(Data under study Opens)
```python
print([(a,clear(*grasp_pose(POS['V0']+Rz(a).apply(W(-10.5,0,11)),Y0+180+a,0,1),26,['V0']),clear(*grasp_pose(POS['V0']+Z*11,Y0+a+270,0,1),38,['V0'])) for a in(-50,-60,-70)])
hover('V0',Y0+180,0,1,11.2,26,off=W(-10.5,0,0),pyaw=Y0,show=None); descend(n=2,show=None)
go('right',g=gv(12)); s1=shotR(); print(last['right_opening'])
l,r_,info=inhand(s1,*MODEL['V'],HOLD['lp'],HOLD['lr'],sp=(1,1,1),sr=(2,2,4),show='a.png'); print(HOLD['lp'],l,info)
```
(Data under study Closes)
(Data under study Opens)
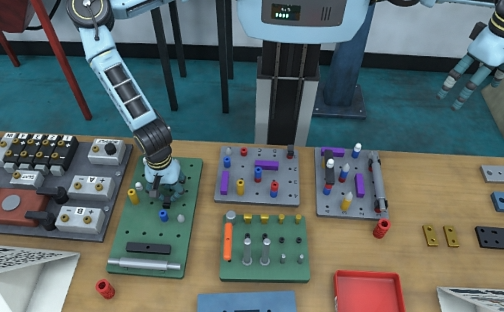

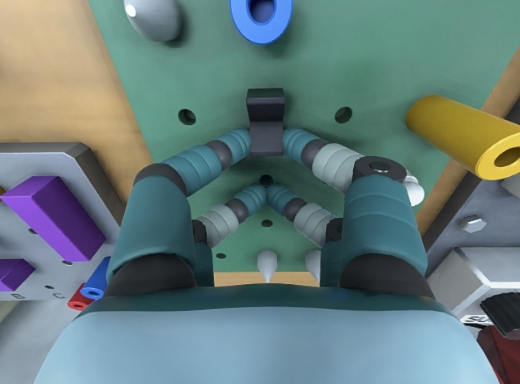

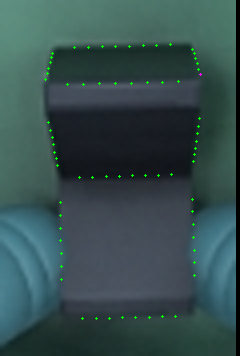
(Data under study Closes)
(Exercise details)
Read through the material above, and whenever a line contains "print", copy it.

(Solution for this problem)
print([(a,clear(*grasp_pose(POS['V0']+Rz(a).apply(W(-10.5,0,11)),Y0+180+a,0,1),26,['V0']),clear(*grasp_pose(POS['V0']+Z*11,Y0+a+270,0,1),38,['V0'])) for a in(-50,-60,-70)])
go('right',g=gv(12)); s1=shotR(); print(last['right_opening'])
l,r_,info=inhand(s1,*MODEL['V'],HOLD['lp'],HOLD['lr'],sp=(1,1,1),sr=(2,2,4),show='a.png'); print(HOLD['lp'],l,info)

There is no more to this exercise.